Thursday, May 31, 2007

Pan's Labyrinth: A

And the award for "Who Knew This Guy Had Talent??" goes to...Guillermo Del Toro! This is Del Toro's first nomination and it signifies that this monster-loving writer/director has all the makings of an amazing talent, that perhaps he should join the ranks of that other Mexican master filmmaker: Alfonso Cuaron (who exec-produced Pan's Labyrinth). This is yet another sterling late-release film I was unable to view before year's end.

The story here is one of almost banal simplicity: a young girl named Ofelia (Ivana Baquero) and her mother Carmen (Adriana Gil) go to live with Captain Vidal (Sergi Lopez, the very vision of evil incarnate) in the aftermath of the Spanish Civil War. Carmen is carrying Vidal's baby and it's quite clear that that's the only reason he married her in the first place. Ofelia herself spends hours reading while the Captain brutally executes guerrilla rebels in the hills around their military post. Ofelia, ever the bookworm, gets sucked into a fairytale where she is the princess of a long lost underground kingdom. In order to return there (and subsequently escape fascism and the evils it entails) she must complete three tasks as ordained by Pan (Doug Jones), a faun whose very syntax sends shivers up my spine. The tasks involve large fig trees, fairies, giant toads, and a demon known as the Pale Man (Doug Jones) that sits forever inert at a subterranean dinner table...waiting for his next victim.
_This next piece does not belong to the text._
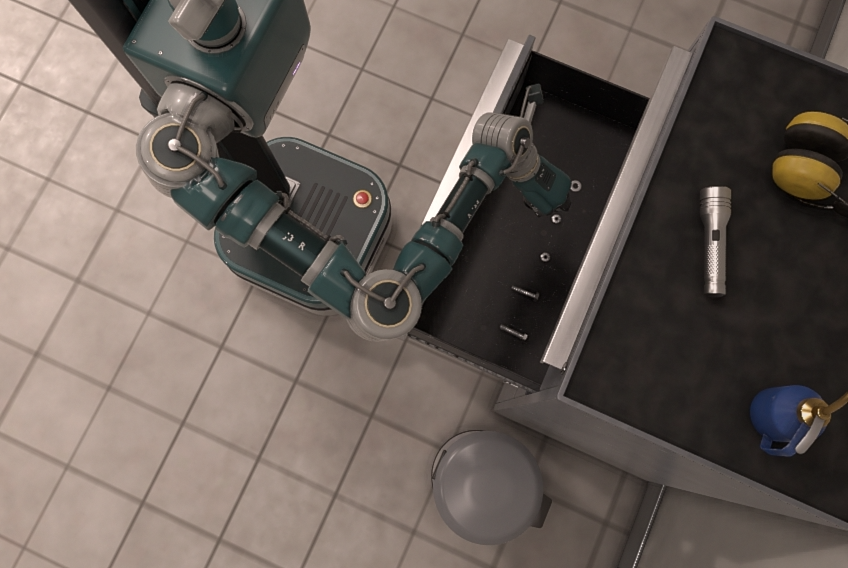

All the while that Ofelia is scurrying about completing tasks and being wonderfully resourceful, there is a story of tragic insurgency going on in the "real world" (I use that because here, in this dark and disturbing myth, where does reality end and fantasy begin?). The captain spends days oppressing the village he protects while his maid Mercedes (Maribel Verdu, on loan from Alfonso Cuaron's Y Tu Mama Tambien) spends equally as much time secretly trying to thwart him. Indeed one of the film's many great climaxes occurs as Mercedes escapes Vidal's torture using only a small blade and her own steely resolve.

What Guillermo Del Toro has created is a terriying fairy tale and a twisted war story. The genius of his creation however is that he blends the two seamlessly. His intuition into Ofelia's imagination is so deeply felt, that it is impossible to tell whether she is the subject of her own mental sanctuary or whether she reallly is to be a Princess in her own secret kingdom. The fantastical imagery itself could have made this a great horror story but Del Toro is willing to reach deeper and come up with a film of shocking emotional ferocity. The word masterpiece is much to common for this movie, but it is most definitely Del Toro's masterwork. He's taken elements from everything he's ever touched (be it the monsters of Mimic, or the cracked characters of Hellboy, or even the atmosphere of The Devil's Backbone) and created one of the most inventive, rich, powerful spectacles of cinema I have ever seen. It shook me to my core and has haunted my dreams for days.